Monday, November 1, 2010

Wal-Marts Business Strategies


According to Porters Five Forces Model Wal-Mart focuses on overall cost leadership . Overall cost leadership requires firms to develop policies aimed at becoming and remaining the lowest-cost producer and/or distributor in the industry. Company strategies aimed at controlling costs include construction of efficient-scale facilities, tight control of costs and overhead, avoidance of marginal customer accounts, minimization of operating expenses, reduction of input costs, tight control of labor costs, and lower distribution costs. The low-cost leader gains competitive advantage by getting its costs of production or distribution lower than those of the other firms in its market.

It is understood that Porters Five Forces Model helps business people understand the relative attractiveness of an industry and the industry's competitive presseures in terms of buyer power, supplier power, threats of substitute products or services, threat of new entrants, and rivalry among existing competitors.

Buyer Power: Walmart does an excellent job in reducing buyer power and creating a competitive advantage by making it more attractive for customers to buy from them than from their competitors.

Supplier Power: Walmarts supplier power is extremely low becasue Wal-Mart purchases in such large quantities, it nutralizes supplier power.

Threat of Substitute Products or Services: Wal-Mart focusing on ensuring that their customers are happy and that their suppliers are delivering quality products at a low cost. They ensure that they remain ahead of their competitors and in doing so, it would make it difficult for new entrants and the competition to match their prices.

Threat of New Entrants: To create entry barriers, Wal-Mart would have to increase market research on what customers are actually purchasing and ensure that they are able to deliver, and become the only person offering that product at a price the customers and afford.

Rivalry: Is relatively low because Wal-mart has such low prices which has created a problem for years and fierce competition has made it tough for competitors to make a profit.

In achieveing a Low Cost Leadership strategy Wal-Mart relies heavily on a Supply Chain Management System, an IT system that supports activities by automating the tracking of inventory and information among business processes and across companies.
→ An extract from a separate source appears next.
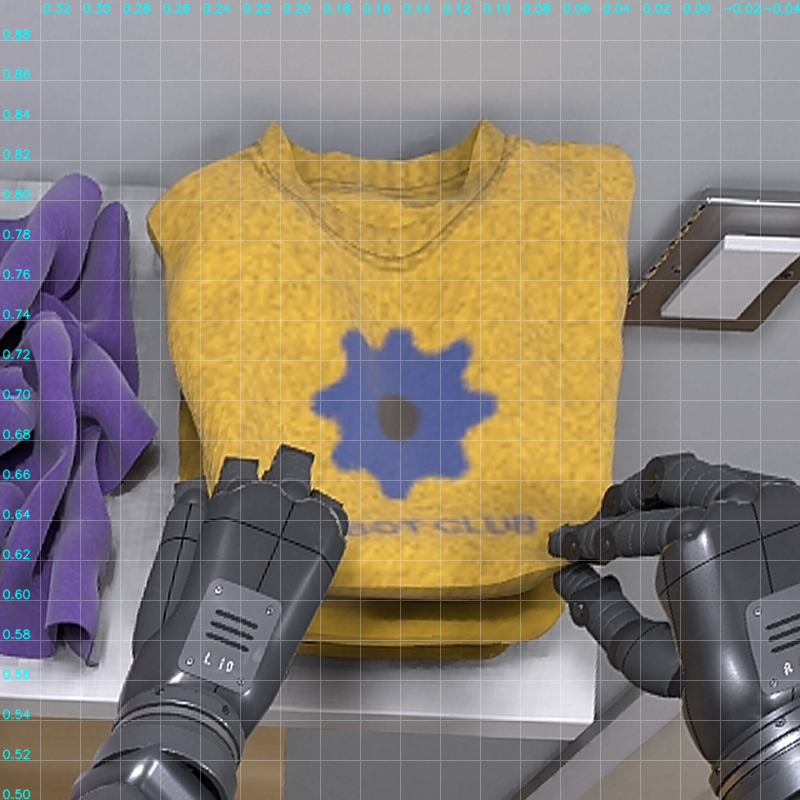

Wal-Mart strives to ensure that all their suppliers are using Electronic Product Codes and for those who do not have the capability they work with them to find packages that are within their price range. This allows for a successful ensuring that customers get what they order in a timely manner. It allows for logistics, fulfillment, production, revenue and profit, cost and price efficiency.
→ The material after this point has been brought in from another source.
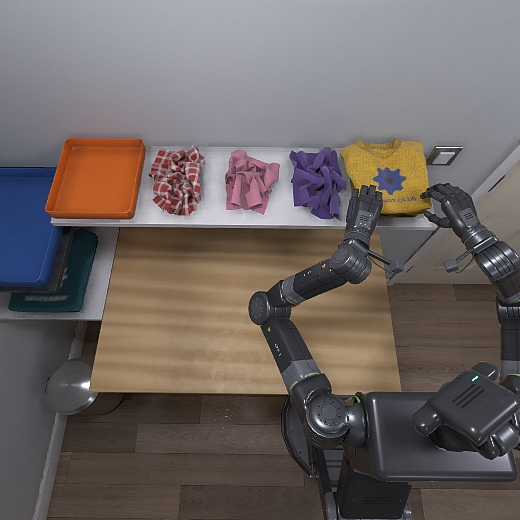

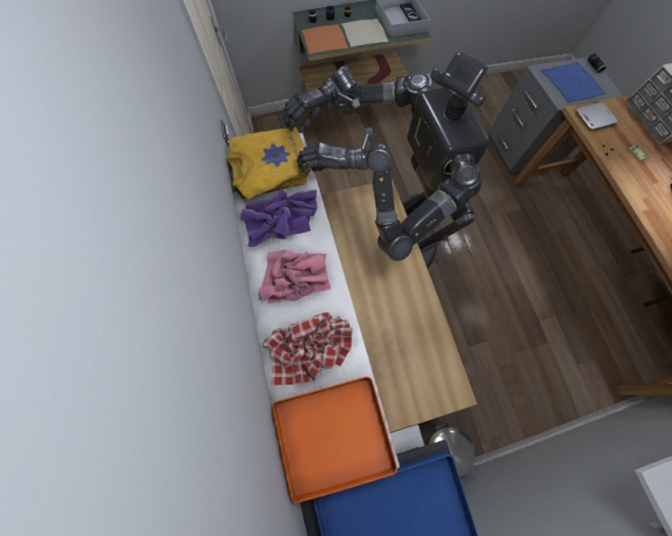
With operations all over the country and several thousand suppliers, supply chain management and IT-based supply chain management systems are critical necessitites in ensuring a positive flow of goods, with limited inconsistancies.

As an Overall Cost Leadership company, their strategy is that of a bottom-line company. A bottom-line strategy optimizes manufacturing processes, decrease transportation costs, and reduces cost of human capital, and minimizes errors in a process.
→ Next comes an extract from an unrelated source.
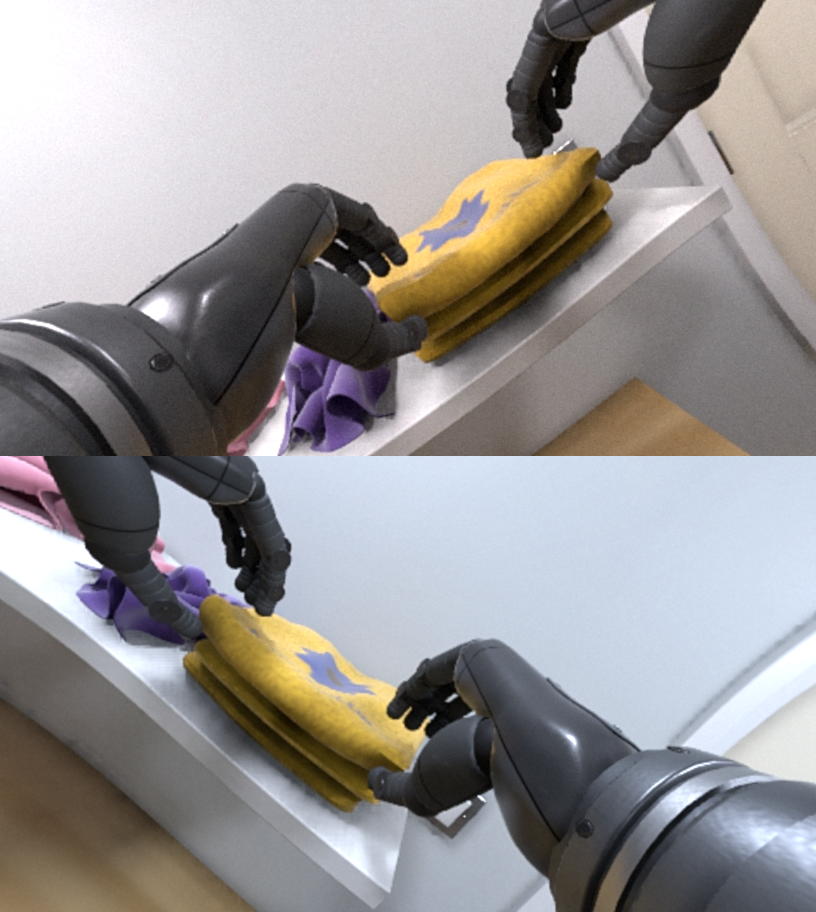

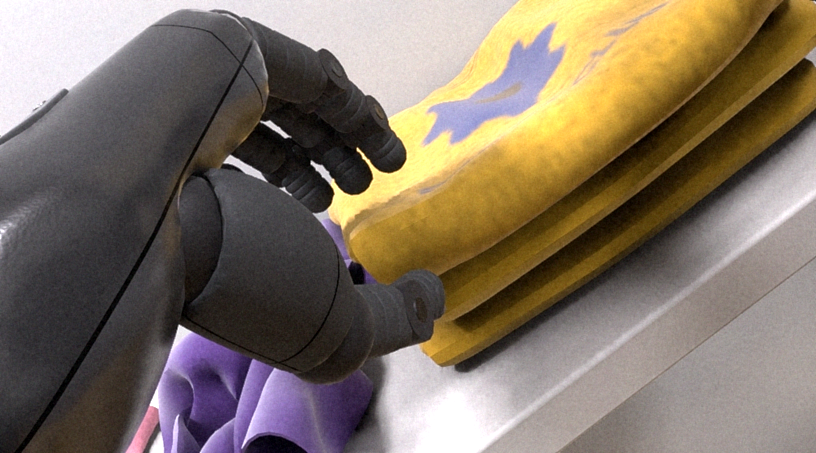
Wal-Mart relys on IT enabled tight supply chain management systems to squeeze every penny possible out of the procurement, distribution, and warehousing of its products. They use business intelligence systems to predict what customers will want and when they will want it. Wal-Mart is currently using ERP, which incorporates, Customer Relationship Management system; they are also in the process of implementing SAP to strengthen their business skills. Philosophical Approach could be the Matrix, where there is collaboration across the board to ensure customers’ needs are satisfied. They have in-out flows, which is from computers to suppliers.